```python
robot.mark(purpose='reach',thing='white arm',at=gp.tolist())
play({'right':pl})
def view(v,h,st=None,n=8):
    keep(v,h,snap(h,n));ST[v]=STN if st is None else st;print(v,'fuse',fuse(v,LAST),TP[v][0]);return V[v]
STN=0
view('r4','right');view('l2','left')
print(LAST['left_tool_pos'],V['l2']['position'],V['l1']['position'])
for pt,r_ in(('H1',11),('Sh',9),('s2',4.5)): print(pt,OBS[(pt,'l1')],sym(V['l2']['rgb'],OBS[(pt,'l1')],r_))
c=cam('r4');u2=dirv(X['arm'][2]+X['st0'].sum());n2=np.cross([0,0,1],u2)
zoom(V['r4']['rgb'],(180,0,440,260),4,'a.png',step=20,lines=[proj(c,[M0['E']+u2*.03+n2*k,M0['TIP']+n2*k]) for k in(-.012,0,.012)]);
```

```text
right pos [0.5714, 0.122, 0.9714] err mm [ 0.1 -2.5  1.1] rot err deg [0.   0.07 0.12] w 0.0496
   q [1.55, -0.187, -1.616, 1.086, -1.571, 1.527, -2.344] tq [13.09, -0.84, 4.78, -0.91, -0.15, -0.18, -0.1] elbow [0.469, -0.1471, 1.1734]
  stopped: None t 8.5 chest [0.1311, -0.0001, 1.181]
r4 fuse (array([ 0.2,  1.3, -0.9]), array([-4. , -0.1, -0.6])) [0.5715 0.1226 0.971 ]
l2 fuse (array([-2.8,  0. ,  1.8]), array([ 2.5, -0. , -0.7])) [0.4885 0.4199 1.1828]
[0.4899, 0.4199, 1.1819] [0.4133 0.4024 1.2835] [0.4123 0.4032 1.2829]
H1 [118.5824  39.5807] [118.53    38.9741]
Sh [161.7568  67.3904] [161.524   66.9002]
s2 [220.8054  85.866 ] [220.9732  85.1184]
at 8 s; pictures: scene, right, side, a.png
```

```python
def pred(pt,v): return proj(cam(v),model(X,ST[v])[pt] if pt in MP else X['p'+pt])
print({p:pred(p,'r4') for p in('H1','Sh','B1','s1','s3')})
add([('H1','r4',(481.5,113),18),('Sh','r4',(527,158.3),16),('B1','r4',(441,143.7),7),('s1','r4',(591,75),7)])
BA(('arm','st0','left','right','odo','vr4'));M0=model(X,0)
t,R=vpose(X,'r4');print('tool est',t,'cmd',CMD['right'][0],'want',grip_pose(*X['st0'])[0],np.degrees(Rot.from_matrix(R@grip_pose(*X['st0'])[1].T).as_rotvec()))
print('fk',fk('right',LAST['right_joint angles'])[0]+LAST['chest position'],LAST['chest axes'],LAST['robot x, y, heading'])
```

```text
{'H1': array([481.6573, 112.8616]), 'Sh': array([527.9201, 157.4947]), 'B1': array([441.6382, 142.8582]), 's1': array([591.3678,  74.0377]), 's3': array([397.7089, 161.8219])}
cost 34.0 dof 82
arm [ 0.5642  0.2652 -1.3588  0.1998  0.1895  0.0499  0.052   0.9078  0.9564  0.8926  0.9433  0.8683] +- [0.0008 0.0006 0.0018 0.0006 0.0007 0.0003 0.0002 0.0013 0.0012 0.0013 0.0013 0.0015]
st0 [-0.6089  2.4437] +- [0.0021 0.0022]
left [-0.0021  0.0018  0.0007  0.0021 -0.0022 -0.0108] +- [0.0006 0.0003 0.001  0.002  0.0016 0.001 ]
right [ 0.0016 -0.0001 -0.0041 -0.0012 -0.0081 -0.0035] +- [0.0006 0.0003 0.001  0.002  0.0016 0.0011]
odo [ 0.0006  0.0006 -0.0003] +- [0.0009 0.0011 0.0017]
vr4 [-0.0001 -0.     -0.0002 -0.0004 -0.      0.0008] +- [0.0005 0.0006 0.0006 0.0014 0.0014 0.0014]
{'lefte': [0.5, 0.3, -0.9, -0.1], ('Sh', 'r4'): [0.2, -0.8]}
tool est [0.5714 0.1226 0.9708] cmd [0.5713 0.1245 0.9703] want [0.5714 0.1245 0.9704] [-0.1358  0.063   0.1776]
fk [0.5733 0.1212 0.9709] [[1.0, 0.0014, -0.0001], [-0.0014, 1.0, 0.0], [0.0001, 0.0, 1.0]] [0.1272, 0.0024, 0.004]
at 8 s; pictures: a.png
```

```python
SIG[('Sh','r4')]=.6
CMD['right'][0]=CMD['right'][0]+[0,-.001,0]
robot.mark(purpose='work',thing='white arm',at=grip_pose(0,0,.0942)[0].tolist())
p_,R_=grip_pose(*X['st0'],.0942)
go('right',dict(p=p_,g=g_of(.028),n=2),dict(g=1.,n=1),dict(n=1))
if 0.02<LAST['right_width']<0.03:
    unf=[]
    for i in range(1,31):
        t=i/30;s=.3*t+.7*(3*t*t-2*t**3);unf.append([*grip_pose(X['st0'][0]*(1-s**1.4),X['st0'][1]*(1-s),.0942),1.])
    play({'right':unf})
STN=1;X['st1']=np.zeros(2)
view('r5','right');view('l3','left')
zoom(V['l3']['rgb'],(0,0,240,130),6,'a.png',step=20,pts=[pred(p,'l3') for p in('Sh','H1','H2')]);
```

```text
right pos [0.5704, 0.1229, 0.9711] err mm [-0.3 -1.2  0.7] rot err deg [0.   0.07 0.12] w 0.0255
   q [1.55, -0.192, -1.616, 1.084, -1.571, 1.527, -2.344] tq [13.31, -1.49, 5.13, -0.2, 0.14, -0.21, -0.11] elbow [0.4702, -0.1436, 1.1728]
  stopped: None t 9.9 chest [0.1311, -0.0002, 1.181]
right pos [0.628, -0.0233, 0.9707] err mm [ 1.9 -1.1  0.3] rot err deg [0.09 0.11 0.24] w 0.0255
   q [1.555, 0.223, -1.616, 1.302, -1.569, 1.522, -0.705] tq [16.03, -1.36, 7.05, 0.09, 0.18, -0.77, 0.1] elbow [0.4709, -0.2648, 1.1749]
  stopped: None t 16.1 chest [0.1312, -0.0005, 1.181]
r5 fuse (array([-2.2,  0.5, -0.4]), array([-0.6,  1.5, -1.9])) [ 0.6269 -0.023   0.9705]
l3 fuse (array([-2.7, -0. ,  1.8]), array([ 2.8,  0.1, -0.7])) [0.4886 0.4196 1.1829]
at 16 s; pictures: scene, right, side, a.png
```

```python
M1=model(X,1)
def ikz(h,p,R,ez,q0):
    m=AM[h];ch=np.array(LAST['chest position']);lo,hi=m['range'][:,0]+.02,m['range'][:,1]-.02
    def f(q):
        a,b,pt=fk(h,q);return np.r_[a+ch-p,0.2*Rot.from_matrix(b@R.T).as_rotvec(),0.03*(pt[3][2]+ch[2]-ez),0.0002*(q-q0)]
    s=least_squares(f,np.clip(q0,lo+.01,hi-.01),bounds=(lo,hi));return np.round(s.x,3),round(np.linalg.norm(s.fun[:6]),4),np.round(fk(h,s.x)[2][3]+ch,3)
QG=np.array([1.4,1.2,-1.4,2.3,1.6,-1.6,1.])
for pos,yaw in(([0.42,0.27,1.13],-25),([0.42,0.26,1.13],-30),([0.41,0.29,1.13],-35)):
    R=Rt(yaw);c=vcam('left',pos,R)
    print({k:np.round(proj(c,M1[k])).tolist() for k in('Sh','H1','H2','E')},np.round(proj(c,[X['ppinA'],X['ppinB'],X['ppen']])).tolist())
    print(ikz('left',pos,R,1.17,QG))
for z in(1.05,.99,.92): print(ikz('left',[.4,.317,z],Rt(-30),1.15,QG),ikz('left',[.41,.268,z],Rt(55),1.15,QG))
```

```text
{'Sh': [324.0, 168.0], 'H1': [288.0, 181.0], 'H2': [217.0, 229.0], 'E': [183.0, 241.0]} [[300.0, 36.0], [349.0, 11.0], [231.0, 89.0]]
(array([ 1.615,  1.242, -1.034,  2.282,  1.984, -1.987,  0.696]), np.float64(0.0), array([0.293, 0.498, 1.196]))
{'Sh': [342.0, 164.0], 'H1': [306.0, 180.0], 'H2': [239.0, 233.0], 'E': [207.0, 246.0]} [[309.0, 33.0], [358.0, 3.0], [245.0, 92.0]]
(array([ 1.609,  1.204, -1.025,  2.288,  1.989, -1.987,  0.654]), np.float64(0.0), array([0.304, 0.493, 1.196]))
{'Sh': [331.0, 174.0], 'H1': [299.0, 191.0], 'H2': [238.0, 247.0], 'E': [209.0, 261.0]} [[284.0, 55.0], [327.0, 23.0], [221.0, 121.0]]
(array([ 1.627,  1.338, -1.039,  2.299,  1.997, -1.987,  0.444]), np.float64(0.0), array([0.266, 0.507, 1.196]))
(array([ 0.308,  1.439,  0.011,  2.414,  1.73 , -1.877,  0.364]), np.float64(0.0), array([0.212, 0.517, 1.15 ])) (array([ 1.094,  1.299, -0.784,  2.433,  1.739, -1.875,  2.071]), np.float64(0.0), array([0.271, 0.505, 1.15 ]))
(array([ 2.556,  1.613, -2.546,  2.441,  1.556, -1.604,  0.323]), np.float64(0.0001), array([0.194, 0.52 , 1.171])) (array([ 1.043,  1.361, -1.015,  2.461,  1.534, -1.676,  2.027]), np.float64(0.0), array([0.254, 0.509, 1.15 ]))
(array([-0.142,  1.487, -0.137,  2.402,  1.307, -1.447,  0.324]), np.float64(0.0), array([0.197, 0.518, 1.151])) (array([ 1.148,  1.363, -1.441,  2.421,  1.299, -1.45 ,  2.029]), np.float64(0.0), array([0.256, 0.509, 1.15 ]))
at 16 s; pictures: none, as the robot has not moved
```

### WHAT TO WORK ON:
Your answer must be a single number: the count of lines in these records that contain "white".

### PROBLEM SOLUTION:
2